À quoi pense Madame Manet (sur son canapé bleu)
Suzanne Leenhoff, compagne puis épouse du peintre Édouard Manet, est d'origine néerlandaise et née à Delft en 1829. Elle pose régulièrement pour le peintre, qui la met en scène dans des décors inspirés de l'antiquité, tels que "La Nymphe surprise" (1859) où elle exhibe un corps opulent, de longs cheveux dorés et une double rangée de perles.
Quelques années plus tard, les portraits de l'épouse légitime se font plus sages et plus habillés. Le temps a fait son oeuvre et, dès les années 1860, les "autres" femmes de Manet ont progressivement pris la place de Suzanne à l'atelier pour les portraits de nus. À Victorine Meurent, Manet offre le scandaleux "Déjeuner sur l'herbe", puis "Olympia" ; à Berthe Morisot, il dédie "Le Balcon". Méry Laurent sera "La Femme au chapeau noir", tandis que l'énigmatique Suzon accueillera avec un sourire de Joconde le client moustachu d'"Un bar aux Folies-Bergère". Tant de femmes mystérieuses gravitant autour d'un artiste lui-même secret, un tel scénario ne pouvait qu'éveiller la curiosité d'un cinéaste singulier comme Hervé Le Roux, dont Madame Manet consitue le quatrième et ultime film, achevé après sa mort.

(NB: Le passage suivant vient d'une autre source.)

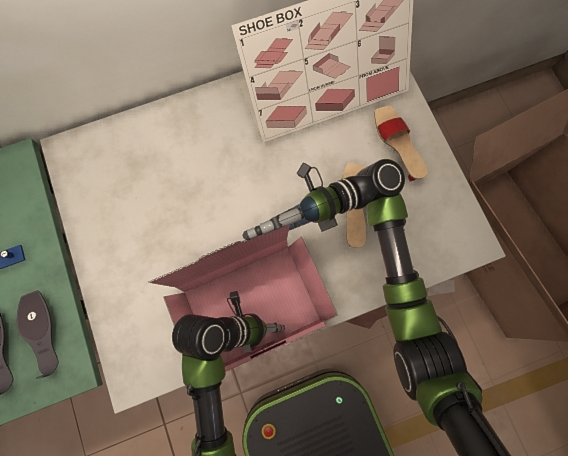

Dans les années quatre-vingt-dix, Le Roux est tombé par hasard sur un plan-séquence de dix minutes relatant la reprise du travail aux usines Wonder de Saint-Ouen, en 1968. Une jeune ouvrière y hurlait sa révolte. C'est ce personnage féminin anonyme, quasi-allégorique, qui est devenu l'incarnation du film "Reprise" (1996), enquête minutieuse sur la classe ouvrière et son histoire dans les vingt-cinq ans qui ont suivi mai 68. Pour Madame Manet, Hervé Le Roux s'est plongé avec délice dans l'histoire de l'art et l'histoire tout court, déroulant le tableau des époques traversées par le couple (Second Empire, Commune de Paris, Troisième République).

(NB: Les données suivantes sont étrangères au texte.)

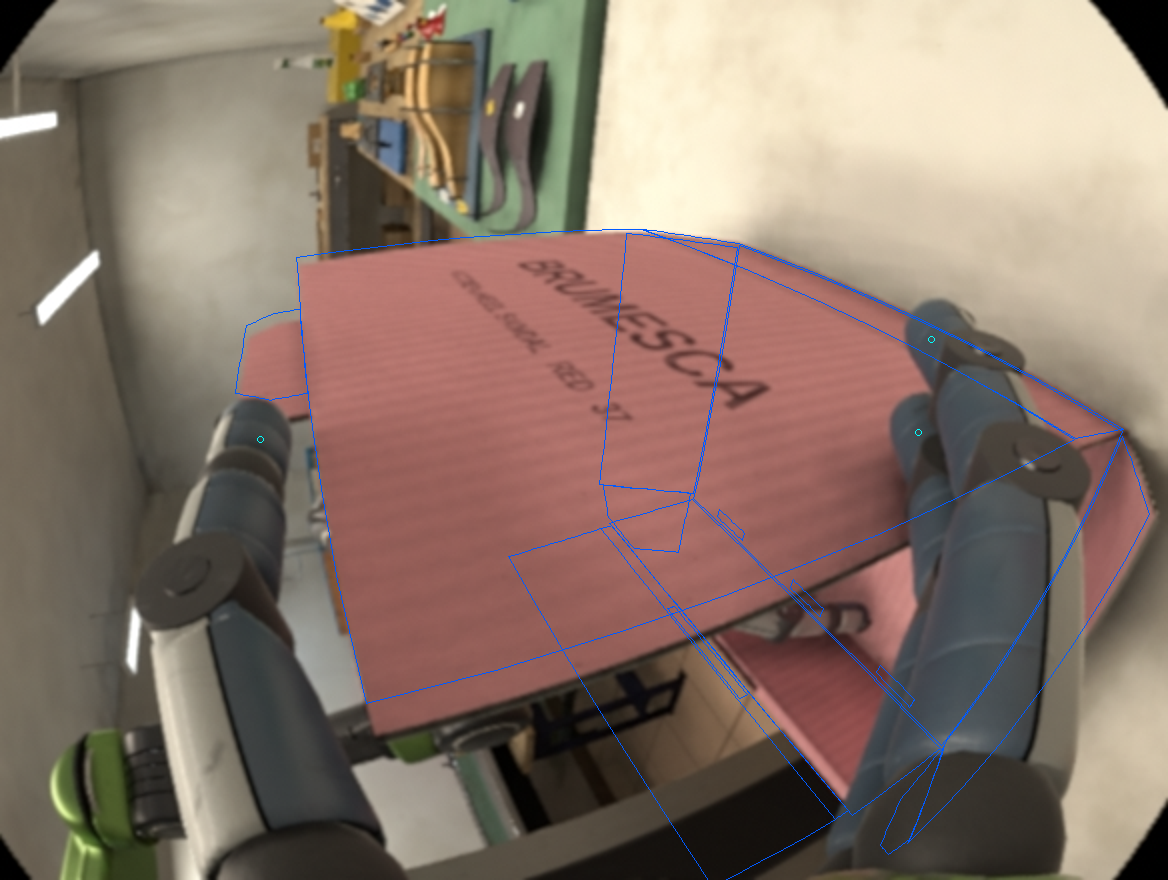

Son commentaire sans pathos épouse un montage qui saute d'un tableau à l'autre, attentif aux petits détails qui font tout le sel des oeuvres d'art. Devant nous se dresse un monde foisonnant de proches et d'amis, d'intellectuels et de personnages historiques, de tous ceux qui ont un jour croisé le chemin des Manet. À défaut de savoir à quoi ou à qui pense Suzanne, le film apporte un éclairage bien documenté sur les conditions nécessaires à l'acte de création et sur la vie quodienne d'un couple d'artistes, bourgeois atypiques très libres, lui peintre, elle pianiste, au temps de la naissance de l'art moderne.